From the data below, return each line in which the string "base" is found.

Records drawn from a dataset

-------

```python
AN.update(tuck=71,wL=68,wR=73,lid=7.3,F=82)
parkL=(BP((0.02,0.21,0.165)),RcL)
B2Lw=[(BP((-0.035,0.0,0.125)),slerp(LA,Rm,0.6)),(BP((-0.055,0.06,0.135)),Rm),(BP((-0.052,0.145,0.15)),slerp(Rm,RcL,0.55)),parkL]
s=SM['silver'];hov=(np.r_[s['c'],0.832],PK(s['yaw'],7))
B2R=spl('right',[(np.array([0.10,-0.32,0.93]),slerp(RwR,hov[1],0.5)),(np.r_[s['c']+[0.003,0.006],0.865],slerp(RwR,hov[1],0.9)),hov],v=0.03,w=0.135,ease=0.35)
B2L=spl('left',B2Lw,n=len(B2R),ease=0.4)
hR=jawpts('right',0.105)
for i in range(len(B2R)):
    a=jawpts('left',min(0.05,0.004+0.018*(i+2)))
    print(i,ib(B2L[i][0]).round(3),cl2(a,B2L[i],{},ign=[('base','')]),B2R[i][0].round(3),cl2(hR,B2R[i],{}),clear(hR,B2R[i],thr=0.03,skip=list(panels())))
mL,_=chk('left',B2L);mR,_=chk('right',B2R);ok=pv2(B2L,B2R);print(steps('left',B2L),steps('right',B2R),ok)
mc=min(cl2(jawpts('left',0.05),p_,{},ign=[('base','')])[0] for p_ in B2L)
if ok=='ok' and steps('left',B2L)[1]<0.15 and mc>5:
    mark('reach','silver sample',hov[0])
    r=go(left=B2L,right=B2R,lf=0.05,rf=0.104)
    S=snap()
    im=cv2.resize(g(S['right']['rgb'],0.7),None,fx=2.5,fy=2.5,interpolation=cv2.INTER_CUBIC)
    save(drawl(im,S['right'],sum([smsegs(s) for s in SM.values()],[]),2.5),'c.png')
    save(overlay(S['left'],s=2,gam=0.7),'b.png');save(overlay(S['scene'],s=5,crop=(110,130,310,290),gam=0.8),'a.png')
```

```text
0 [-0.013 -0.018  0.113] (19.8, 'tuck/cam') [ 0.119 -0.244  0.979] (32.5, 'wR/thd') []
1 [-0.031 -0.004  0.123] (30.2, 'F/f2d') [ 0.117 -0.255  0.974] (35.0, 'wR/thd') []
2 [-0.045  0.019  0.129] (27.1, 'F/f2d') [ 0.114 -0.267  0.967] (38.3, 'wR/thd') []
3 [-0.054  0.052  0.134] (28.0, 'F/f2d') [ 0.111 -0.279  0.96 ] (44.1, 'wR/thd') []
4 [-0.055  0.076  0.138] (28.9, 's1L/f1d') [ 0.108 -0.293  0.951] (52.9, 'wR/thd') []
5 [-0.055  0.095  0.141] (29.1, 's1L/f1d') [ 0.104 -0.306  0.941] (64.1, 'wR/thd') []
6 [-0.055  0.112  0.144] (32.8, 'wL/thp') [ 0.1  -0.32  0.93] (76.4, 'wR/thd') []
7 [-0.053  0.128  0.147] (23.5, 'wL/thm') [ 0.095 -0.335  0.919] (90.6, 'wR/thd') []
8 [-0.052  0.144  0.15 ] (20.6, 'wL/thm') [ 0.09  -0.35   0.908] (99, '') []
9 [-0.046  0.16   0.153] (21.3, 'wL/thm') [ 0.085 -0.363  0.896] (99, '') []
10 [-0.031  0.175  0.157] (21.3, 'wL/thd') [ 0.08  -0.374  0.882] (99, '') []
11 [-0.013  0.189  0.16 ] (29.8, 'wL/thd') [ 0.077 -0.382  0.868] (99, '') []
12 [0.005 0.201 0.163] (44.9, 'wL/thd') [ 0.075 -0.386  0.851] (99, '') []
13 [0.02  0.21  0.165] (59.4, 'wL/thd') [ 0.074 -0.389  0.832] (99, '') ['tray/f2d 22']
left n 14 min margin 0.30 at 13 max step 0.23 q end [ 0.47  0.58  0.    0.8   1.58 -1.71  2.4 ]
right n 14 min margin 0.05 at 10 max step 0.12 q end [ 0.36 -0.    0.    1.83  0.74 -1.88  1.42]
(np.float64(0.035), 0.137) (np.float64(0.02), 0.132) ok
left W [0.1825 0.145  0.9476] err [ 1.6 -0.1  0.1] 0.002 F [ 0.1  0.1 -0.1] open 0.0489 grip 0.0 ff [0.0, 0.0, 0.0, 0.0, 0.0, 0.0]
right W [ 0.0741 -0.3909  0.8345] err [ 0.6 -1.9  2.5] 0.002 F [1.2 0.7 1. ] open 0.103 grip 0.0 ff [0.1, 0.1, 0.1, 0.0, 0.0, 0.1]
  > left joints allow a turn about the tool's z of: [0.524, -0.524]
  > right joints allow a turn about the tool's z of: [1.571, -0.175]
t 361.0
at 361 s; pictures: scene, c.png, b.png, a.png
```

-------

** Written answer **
    print(i,ib(B2L[i][0]).round(3),cl2(a,B2L[i],{},ign=[('base','')]),B2R[i][0].round(3),cl2(hR,B2R[i],{}),clear(hR,B2R[i],thr=0.03,skip=list(panels())))
mc=min(cl2(jawpts('left',0.05),p_,{},ign=[('base','')])[0] for p_ in B2L)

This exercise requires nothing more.